You're assuming that all people are believers, which they're not, that all buy into the "reward versus punishment" paradigm, which they don't, and that there's any reason to quantify who is "good" and "bad" beyond their deeds. There isn't.
 
i dont know that it has

most people who argue against such things use the 'lack of any sort of evidence' line rather than showing that the beleifs dont make any sense so couldent be true from the starting point of being unable to know in the same way your unable to know for sure weather theres faries

Using the "lack of evidence" argument merely shows that the person attempting to disprove the existence of G-d hasn't studied the target of his argument. A believer will not, pretty much as an article of faith, accept any argument that precludes the existence of G-d.
Far better to argue that if G-d exists then she's very obviously not interventionist, and that therefore any prayers or other calls upon Her time are pointless. Believe by all means, just don't expect any reward for doing so.
I believe this argument was used by several well-known philosophers over the last several hundred years.
 
aha! i checked, jews do belive in post mortem retribution and in telling people about it in life.
We don't believe in heaven and hell.[/quote]

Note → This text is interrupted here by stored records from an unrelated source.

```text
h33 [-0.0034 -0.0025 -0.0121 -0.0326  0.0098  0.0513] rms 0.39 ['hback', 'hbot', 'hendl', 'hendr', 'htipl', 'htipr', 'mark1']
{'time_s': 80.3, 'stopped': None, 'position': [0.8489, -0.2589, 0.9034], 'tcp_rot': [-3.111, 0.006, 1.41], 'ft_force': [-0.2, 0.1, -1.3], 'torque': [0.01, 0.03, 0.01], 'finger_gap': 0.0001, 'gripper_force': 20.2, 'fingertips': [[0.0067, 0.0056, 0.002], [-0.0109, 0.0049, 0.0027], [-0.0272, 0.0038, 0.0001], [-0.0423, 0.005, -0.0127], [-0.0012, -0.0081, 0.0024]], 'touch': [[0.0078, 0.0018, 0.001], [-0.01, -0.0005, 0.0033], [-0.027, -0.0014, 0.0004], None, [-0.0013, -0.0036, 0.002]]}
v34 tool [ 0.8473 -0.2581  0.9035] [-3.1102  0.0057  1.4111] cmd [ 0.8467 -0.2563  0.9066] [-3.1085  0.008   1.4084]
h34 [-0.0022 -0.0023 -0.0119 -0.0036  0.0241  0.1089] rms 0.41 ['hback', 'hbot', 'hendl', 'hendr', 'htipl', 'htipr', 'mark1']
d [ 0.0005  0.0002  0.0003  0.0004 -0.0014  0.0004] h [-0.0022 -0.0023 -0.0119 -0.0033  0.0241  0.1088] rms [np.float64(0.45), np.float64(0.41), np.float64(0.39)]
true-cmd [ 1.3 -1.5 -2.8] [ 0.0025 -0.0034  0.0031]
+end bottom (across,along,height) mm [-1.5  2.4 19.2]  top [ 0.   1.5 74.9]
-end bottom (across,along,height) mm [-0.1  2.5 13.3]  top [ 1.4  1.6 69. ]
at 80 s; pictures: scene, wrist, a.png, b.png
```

but you do belive in post mortem retribution and in telling people about it in life so my argument still applies

You're assuming that all people are believers, which they're not, that all buy into the "reward versus punishment" paradigm, which they don't,

but by getting people to belive and telling people about post mortem retribution religious types are helping invalidate gods method of determining whos good. all the post mortem retribution thing would do is seperate the bad people who are brave enough to risk post mortem retribution from everyone else.

and that there's any reason to quantify who is "good" and "bad" beyond their deeds. There isn't.

people who wouldve been bad were it not for the threats would revert back to there true way of being once the threats were removed from the equation in a heaven or retribution free afterlife.
 
Using the "lack of evidence" argument merely shows that the person attempting to disprove the existence of G-d hasn't studied the target of his argument. A believer will not, pretty much as an article of faith, accept any argument that precludes the existence of G-d.
Far better to argue that if G-d exists then she's very obviously not interventionist, and that therefore any prayers or other calls upon Her time are pointless. Believe by all means, just don't expect any reward for doing so.
I believe this argument was used by several well-known philosophers over the last several hundred years.

actually the lack of evidence arument shows that theres no ratonal justification for seeing god as anything more than one of an infinate number of posibilities

but it does still leave that possibility. my argument breaks the mechanism of belief.